A. J. Baertschi and R. A. Pence
Department of Molecular Physiology and Biological Physics, University of Virginia School of Medicine, Charlottesville 22908.

The mechanism for inhibition of vasopressin (AVP) by gastric water infusion was examined in 24- or 48-h dehydrated conscious rats (n = 136 rats, 255 experiments; mean AVP baseline = 6.3 pg/ml). Gastric water infusions of 1 (n = 8), 2.5 (n = 19), and 4 ml (n = 10) caused a volume-dependent inhibition of plasma AVP by -0.31, -1.77*, and -3.02* pg/ml, with decreases of systemic osmolality of -1.06, -1.52, and -4.26* mosmol/kgH2O (* = significant vs. isotonic, Duncan's test). Gastric isotonic infusions (1-4 ml) had no effect or slightly increased AVP. Systemic infusions of 1.25 (n = 6), 2.1 (n = 10), and 6.3 ml (n = 8) inhibited AVP by -0.48, -1.07, and -2.51 pg/ml, with decreases in systemic osmolality of -1.61, -2.77*, and -7.21* mosmol/kgH2O. Systemic isotonic infusions (2.1 and 6.3 ml) slightly inhibited AVP by -0.71 and -0.85 pg/ml. Individual changes in AVP by gastric infusion of 2.5 ml of water did not correlate with changes in systemic osmolality, mean arterial pressure, or heart rate but highly correlated with preinfusion AVP (r = 0.74, P < 0.0001, n = 28).

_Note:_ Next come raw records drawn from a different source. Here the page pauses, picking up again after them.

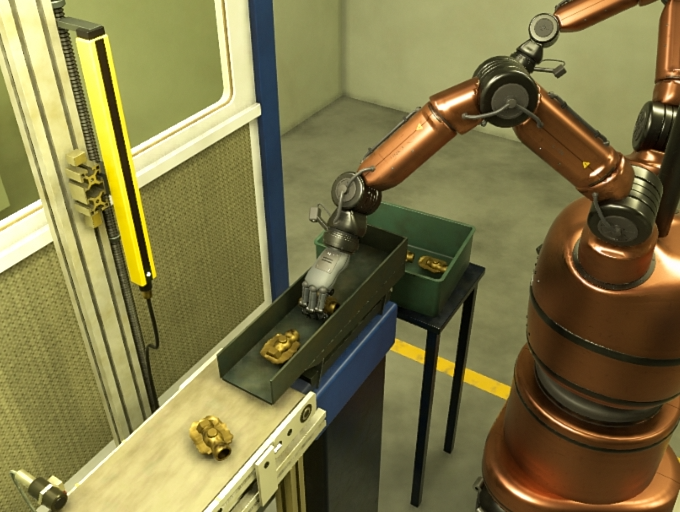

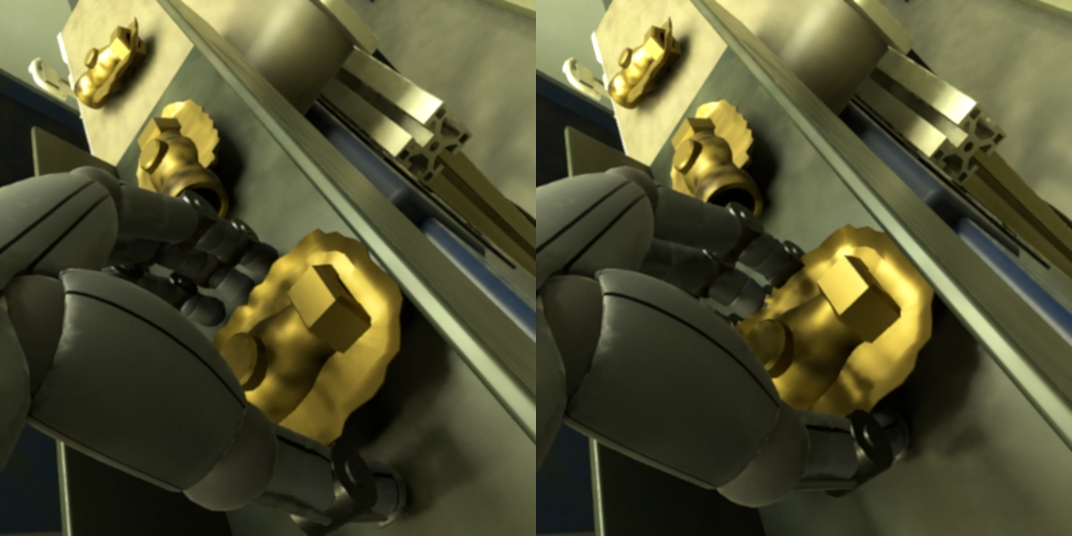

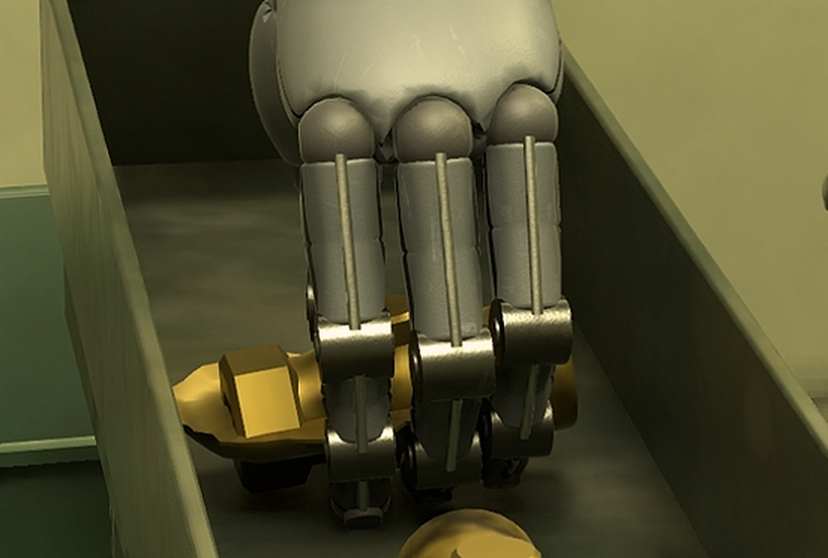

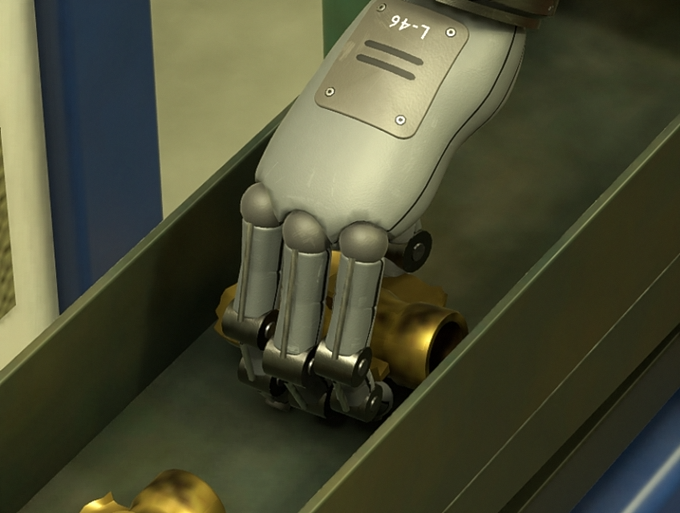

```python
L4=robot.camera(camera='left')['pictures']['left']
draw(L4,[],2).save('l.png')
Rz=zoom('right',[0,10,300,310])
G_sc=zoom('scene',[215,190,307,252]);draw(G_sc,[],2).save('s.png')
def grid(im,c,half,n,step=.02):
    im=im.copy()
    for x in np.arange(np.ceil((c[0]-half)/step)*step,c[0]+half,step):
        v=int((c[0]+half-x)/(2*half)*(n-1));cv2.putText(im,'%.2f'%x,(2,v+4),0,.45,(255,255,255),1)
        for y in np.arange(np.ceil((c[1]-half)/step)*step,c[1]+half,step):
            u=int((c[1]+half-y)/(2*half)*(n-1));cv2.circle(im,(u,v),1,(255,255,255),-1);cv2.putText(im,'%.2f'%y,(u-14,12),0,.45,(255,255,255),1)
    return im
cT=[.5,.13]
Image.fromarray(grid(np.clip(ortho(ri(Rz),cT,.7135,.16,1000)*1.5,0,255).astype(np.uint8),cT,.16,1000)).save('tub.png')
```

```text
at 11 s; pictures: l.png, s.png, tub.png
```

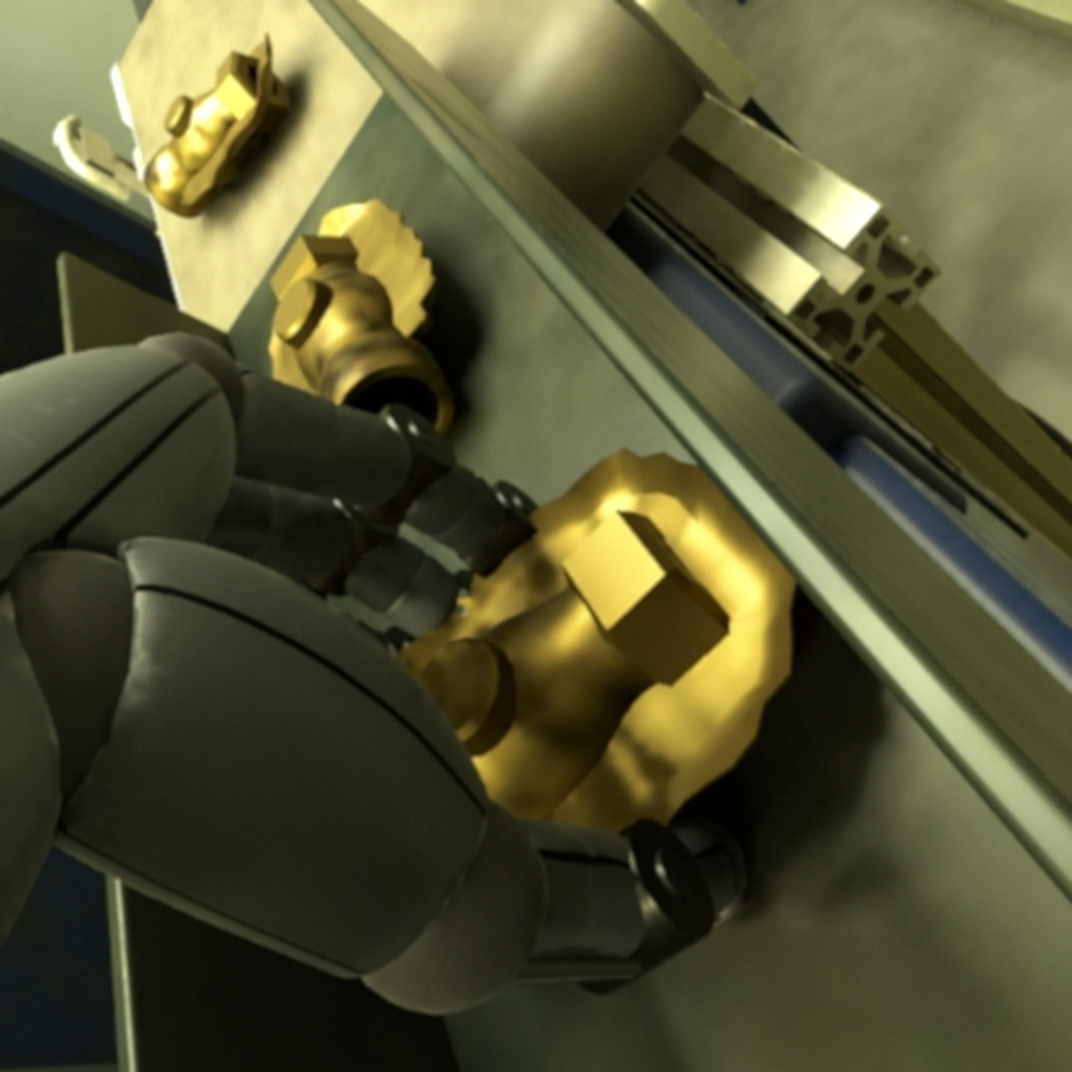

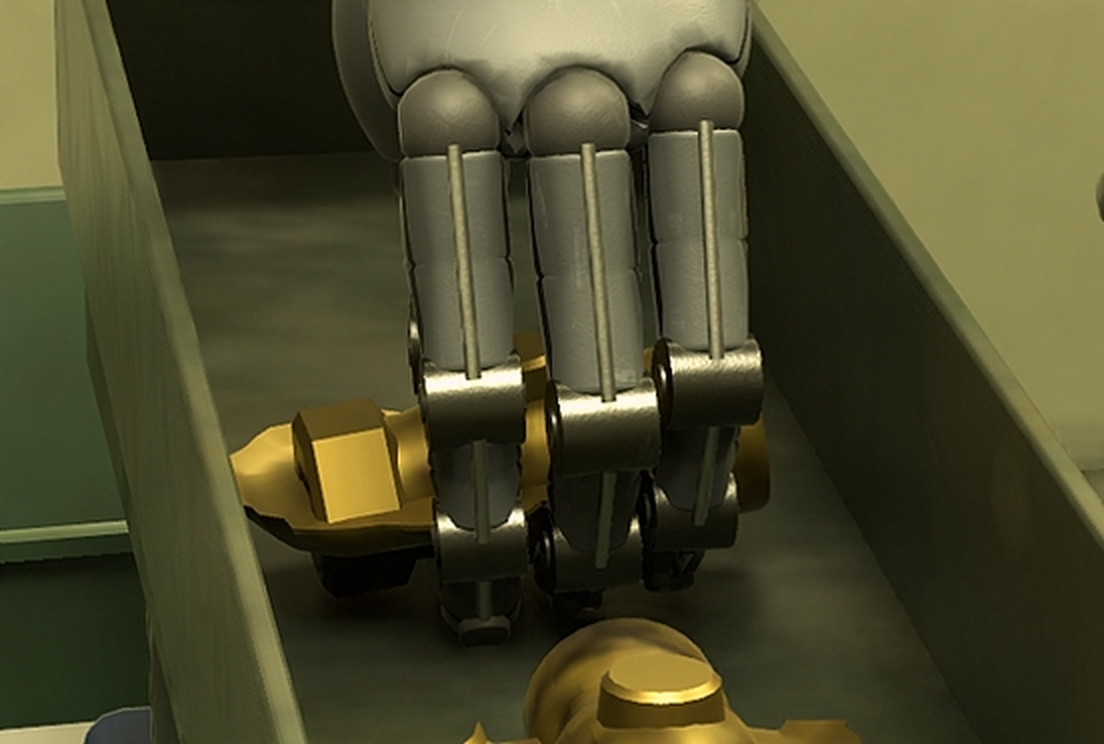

Pretreatment with systemic atropine methyl bromate (0.7 mg/rat), which abolishes the AVP secretion to gastric hypertonic saline, did not affect the AVP response to gastric water infusion (n = 9). Combination of 2.5 ml of gastric water and systemic hypertonic saline prevented the decrease in systemic osmolality and still significantly inhibited plasma AVP. Maximal inhibition of AVP by gastric water was reduced by 62.6% after lesion of the common hepatic vagal branch (n = 5) relative to shams with identical abdominal surgery (n = 6) and by 62.7 and 72.5% after right (n = 11) and left (n = 8) cervical vagotomy relative to 12 shams (P < 0.05). The results show that 1) gastric water absorption is signaled mainly by splanchnic osmosensors, 2) water signaling is atropine insensitive, and 3) the major water-signaling pathway projects through the common hepatic vagal branch and cervical vagal nerves.